2025.02.10
スターウォーズのロケ地も!スペインで暖を取る冬のヨーロッパ旅
ロンドン在住のライター・ウエストウッド知佳さんによる連載「My cup of tea」。イギリス英語の表現にある”Not my cup of tea” は「好みではない、好きではない」、”My cup of tea” はその逆に「好みである、好きだ」という意味になります。
この連載では、知佳さんの「My cup of tea=イギリスでの生活や少し足を伸ばして訪れたヨーロッパ旅行」でのエピソードなどをご紹介いただきます。
第四回は、年末年始のスペイン旅行について書いていただきました。
この冬最後の暖をとりに、スペインはアンダルシア地方に行って参りました。
元日を迎えると気温が低いだけでなく、灰色の空が続くロンドン。春までがとても長く、春を迎えるまでに気分が滅入ってしまう人たちが多いのです。
夏目漱石はロンドン留学中に、当時のイギリスの物価があまりに高く貧困に苦しんで精神を病んだと言われていますが、青空の見えない天候に気が滅入ったか らという説もあるくらいです。
もちろん、イギリスにもいいところはたくさんあります。そしてヨーロッパ在住の1番の魅力は、なんといってもヨーロッパ中に気軽に気楽に行けること。国が変われば言葉も変わる、建物も気候も全然違います。
今回はロンドンから飛行機で2時間10分、最高気温5度のロンドンから最高気温18度のセビリアに、まずは足を踏み入れました。

青空の下、街のあちらこちらで目にするオレンジの木。通りを歩くだけで色鮮やかな世界に元気をもらいます。

世界遺産のセビリア大聖堂を観覧し、スターウォーズ好きの夫と息子が一番見た かったスペイン広場までサンタ・クルス地区を通りてくてく歩きます。


道中、焼き栗の出店をいくつか見かけたので、私たちも買ってみました。ほのかに塩が振ってあり、とても美味しゅうございま した。
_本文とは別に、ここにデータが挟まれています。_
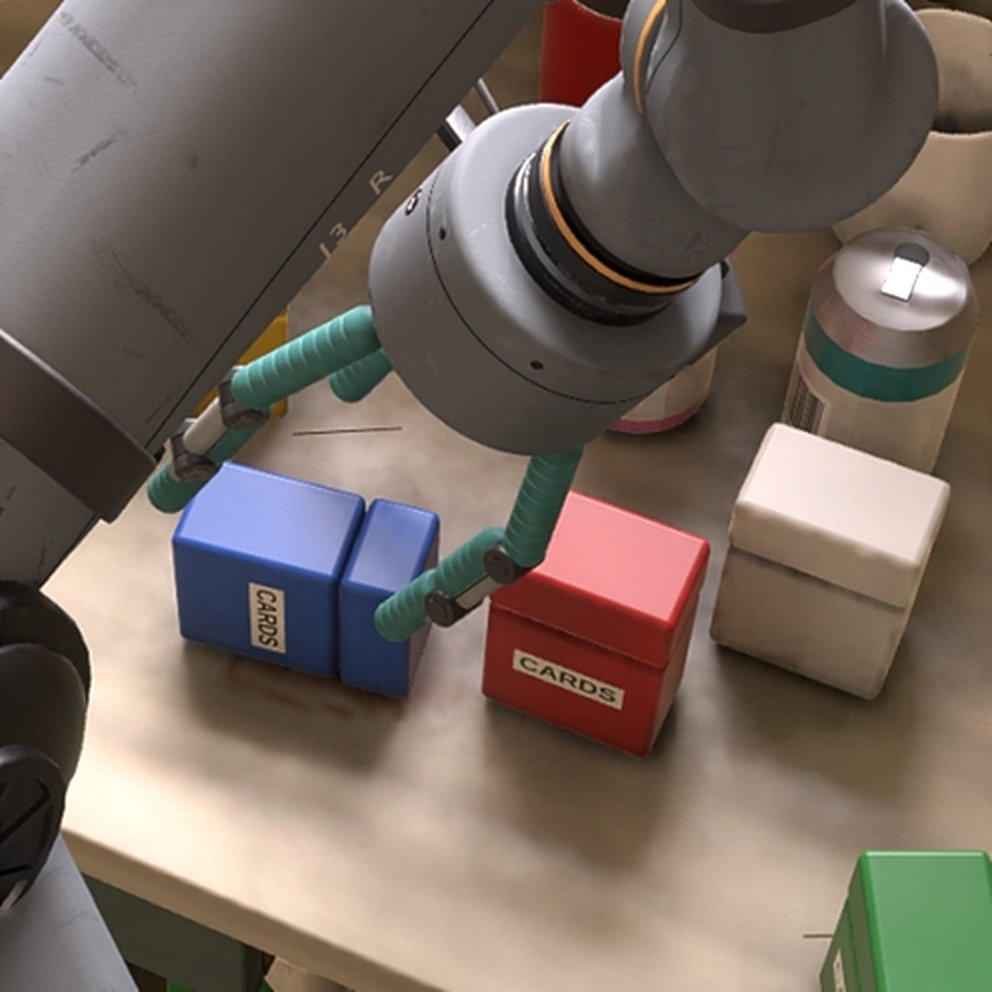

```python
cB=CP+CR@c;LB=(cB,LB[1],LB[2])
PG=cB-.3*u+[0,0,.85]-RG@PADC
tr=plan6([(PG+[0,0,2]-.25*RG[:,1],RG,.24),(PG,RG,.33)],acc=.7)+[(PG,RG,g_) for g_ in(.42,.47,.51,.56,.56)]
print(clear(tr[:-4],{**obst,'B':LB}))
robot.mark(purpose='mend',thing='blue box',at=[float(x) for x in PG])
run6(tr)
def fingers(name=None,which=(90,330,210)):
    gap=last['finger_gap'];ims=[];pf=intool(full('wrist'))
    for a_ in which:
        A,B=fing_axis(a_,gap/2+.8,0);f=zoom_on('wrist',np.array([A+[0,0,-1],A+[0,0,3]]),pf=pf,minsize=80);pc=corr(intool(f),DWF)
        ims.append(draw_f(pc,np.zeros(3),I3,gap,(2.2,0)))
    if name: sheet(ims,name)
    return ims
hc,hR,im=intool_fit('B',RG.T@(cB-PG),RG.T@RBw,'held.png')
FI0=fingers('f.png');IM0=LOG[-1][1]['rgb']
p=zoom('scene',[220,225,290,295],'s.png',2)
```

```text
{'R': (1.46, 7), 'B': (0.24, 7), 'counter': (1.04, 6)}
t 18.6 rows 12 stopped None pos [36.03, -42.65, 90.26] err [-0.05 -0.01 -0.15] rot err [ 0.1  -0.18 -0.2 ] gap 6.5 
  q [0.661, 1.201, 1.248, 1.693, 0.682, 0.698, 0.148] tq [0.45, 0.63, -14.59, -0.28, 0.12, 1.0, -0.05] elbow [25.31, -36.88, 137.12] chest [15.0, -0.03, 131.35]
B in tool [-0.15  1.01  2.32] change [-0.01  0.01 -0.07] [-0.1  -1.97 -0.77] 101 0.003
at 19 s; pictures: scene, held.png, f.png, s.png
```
どうやら『スター・ウォーズ エピソード2/クローンの攻撃』のシーンの1つがスペイン広場で撮影されたようで、我が家のボーイズだけでなく世界中のスターウォーズファンがここで写真撮影をしていました(笑)。

20世紀初頭に作られたスペイン広場。
アフリカ大陸に近く、イスラムの支配下にあった歴史あるアンダルシア地方には、その当時の美しさを 反映したタイルがたくさんあります。



夫婦してタイル好きの私たちは、目を凝らしてデザインや組み合わせの美しさを楽しみました。
次は、セビリアから車を走らせて1時間のコルドバへ。コルドバではまず今回の旅で訪れたかったメスキータを訪れました。

英語で「Mosque-Cathedoral」と呼ばれている通り、イスラム教とキリ スト教の歴史が融合するモスク大聖堂です。赤と白の縞模様のアーチが、まるでドクタースースの絵本の世界。ここに入れば8世紀に渡る大歴史の生証人になったような、何とも言えない気持ちにな れます。




メスキータを出てローマ帝国時代に造られたローマ橋を見学し、川沿いを散歩しました。 紀元前にこんな建物を作れる技術、人間の叡知に感心するばかりです。

コルドバを後に車を走らせ、次はハエンの山の中に。
アンダルシア地方の魅力の一つはワイルドで手付かずの美しい山々にもあります。山の中では突如たくさんの山羊に囲まれました。

ハエンの宿泊先の朝食で羊羹のような物を発見し、小豆好きの息子と餡子なら嬉しいねと話していると、スペイン人の方が「メンブリージョと言ってマルメロを砂糖で煮詰めた物でヤギのチーズ と食べたら美味しいよ」と教えてくれました。口にすると、うーん、とても美味しい!

最後はグラナダ県からシエラ・ネバダ国立公園を経由して、夫のおじさんが2人も移住している海辺のアルメリア方面の小さな町へと行きました。海岸沿いでもあり山の起伏も激しいこの場所から見渡す景色は壮観です!


そして、家族でスペイン流の年越し。スペインでは年越しの際に1秒刻みで計12回、鐘が鳴ります。その時に1秒毎に1粒ずつ葡萄を食べるのです。
12粒の葡萄を鐘が鳴っている間に全部食べ終えることができたら、その年は幸運な1年になるのだそう。

葡萄を完全制覇し、元旦にはおじさんのスペイ ン人のパートナー・マリアの本場のパエリアと採りたての海老を食し、2025年を楽しく美味しく迎えました。